Since 1989, Dream of the Endless has cut a distinguished figure in the world of comics with his pale gaunt frame, dark eyes, and spiky hair that appears to be the lovechild of Peter Murphy (Bauhaus) and Robert Smith (The Cure).
Now, over 30 years later, Neil Gaiman’s titular Sandman has finally made it onto the screen and out of development hell – reworked into a lavish 10- episode Netflix series that collects the comic’s first two volumes, Preludes and Nocturnes, and The Doll’s House.
The plot of The Sandman follows Dream, or Morpheus, one of seven beings known as the Endless. A dysfunctional family, they are the physical embodiments of natural forces, such as Desire or Despair.
Morpheus isn’t just the god of dreams and dreaming – he is the dreaming itself. In 1906, whilst performing an occult ritual, mortals set out to capture his older sister, Death, but end up summoning Dream instead. Over a century later, he escapes, hellbent on vengeance and restoring his realming of The Dreaming to its former glory.
The role of Dream seems to physically fit Tom Sturridge (Like Minds, The Boat That Rocked) as if it had been tailor made for him. While on the surface a dark, brooding figure, Sturridge portrays a man who is, underneath it all, carrying the weight of humanity on his shoulders. Even with the barest of gestures, he conveys Dream’s constant struggle to manage a deeply unstable realm whilst shouldering the emotions of the subconscious.
The Sandman, already fairly inclusive in its initial publication, has been revised to better encompass the broad spectrum of gender, race, and sexuality.
Every aspect of Sturridge brings the character to life, from the goth visuals to the Morpheus ‘voice’. One viewer commented that ‘it’s like he fused his vocal cords with the speech bubbles of the novels.’
Throughout his trials, Dream is supported by a diverse cast of characters: his elder sister, Death (Kirby Howell-Baptiste), his faithful servant and librarian of The Dreaming, Lucienne (Vivienne Acheampong), and the occult adventuress for hire, Johanna Constantine (Jenna Coleman) among others.

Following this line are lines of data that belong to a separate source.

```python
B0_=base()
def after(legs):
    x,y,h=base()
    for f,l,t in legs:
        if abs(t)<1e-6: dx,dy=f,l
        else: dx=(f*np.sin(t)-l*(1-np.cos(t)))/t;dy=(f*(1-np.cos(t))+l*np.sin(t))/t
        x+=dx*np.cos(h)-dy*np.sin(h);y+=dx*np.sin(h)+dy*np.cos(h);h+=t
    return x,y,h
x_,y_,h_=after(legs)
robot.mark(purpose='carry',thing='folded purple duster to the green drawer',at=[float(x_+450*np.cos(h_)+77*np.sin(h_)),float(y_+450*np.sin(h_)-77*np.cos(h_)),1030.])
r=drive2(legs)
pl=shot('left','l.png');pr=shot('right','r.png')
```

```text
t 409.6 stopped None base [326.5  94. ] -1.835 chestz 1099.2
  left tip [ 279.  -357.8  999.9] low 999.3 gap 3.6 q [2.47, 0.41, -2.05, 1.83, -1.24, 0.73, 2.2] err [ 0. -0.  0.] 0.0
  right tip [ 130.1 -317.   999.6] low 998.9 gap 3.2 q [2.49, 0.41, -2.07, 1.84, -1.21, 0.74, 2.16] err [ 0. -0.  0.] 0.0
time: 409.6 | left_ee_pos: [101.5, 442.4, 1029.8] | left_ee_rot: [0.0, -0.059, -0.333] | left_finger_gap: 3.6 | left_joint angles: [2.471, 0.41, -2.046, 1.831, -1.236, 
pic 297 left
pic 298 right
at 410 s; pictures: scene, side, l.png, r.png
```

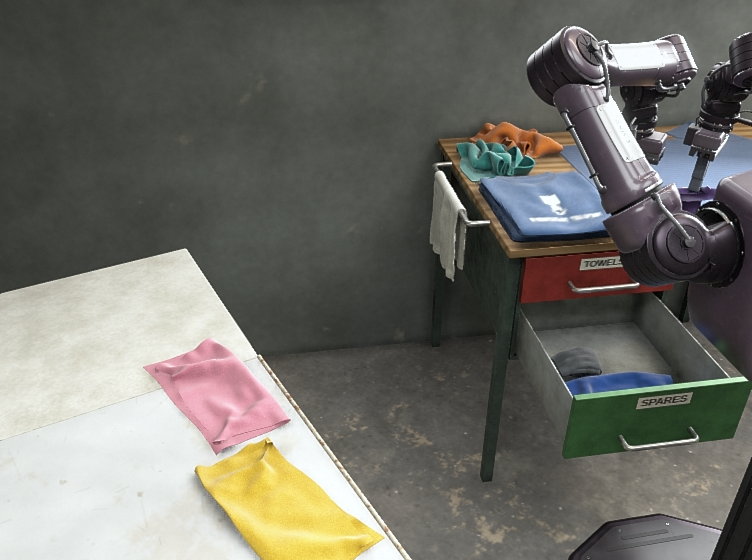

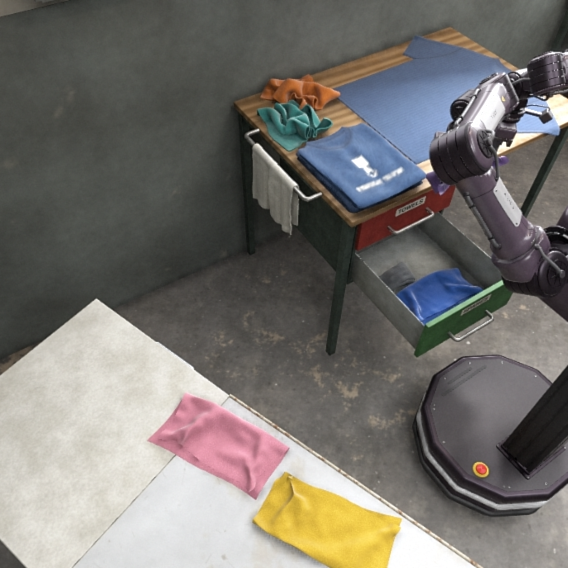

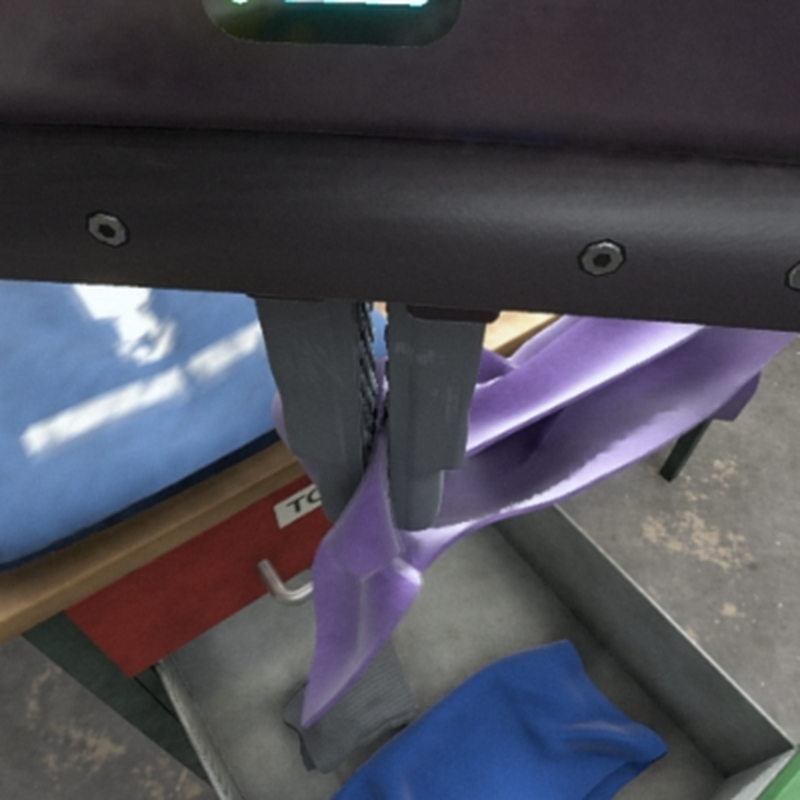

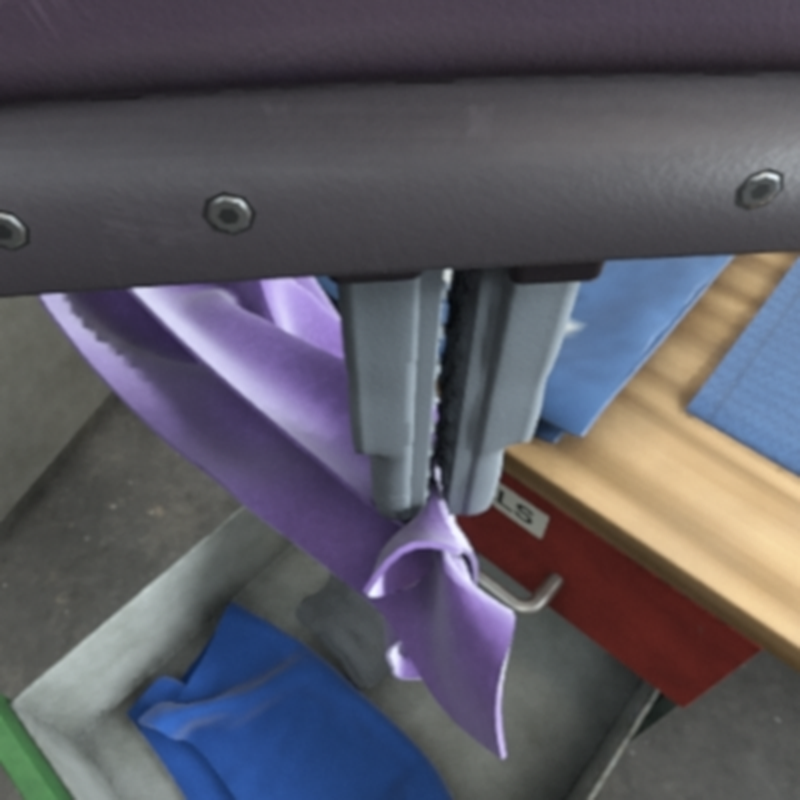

The latter two are genderbent adaptations of characters from the original comics, and it’s refreshing to see how The Sandman, already fairly inclusive in its initial publication, has been revised to better encompass the broad spectrum of gender, race, and sexuality.
The Sandman is ultimately a story about stories. Each character has a well developed, enticing premise. They make you want to reach out and learn more, to learn how their story has become entangled with the god of dreams. And it is this facet of Morpheus himself that makes him so fascinating: he weaves in and out of the lives of everyone who dreams. He isn’t a protagonist, he’s a guide. The Sandman isn’t a linear hero’s journey, it’s about helping the dreamers navigate through their own stories.
Every episode loosely covers one issue from Preludes and Nocturnes or The Doll’s House. This approach has its benefits and its drawbacks. While it gives Gaiman a chance to flesh out the story arc of each issue and tweak it to better suit the television format, it can also lead to some pacing issues. As season one follows two volumes of The Sandman, it’s difficult to strike a balance between covering each story arc evenly. The first six episodes that span Preludes and Nocturnes feel slightly too drawn out, whilst The Doll’s House, in spite of its coherent narrative, is given less screen time.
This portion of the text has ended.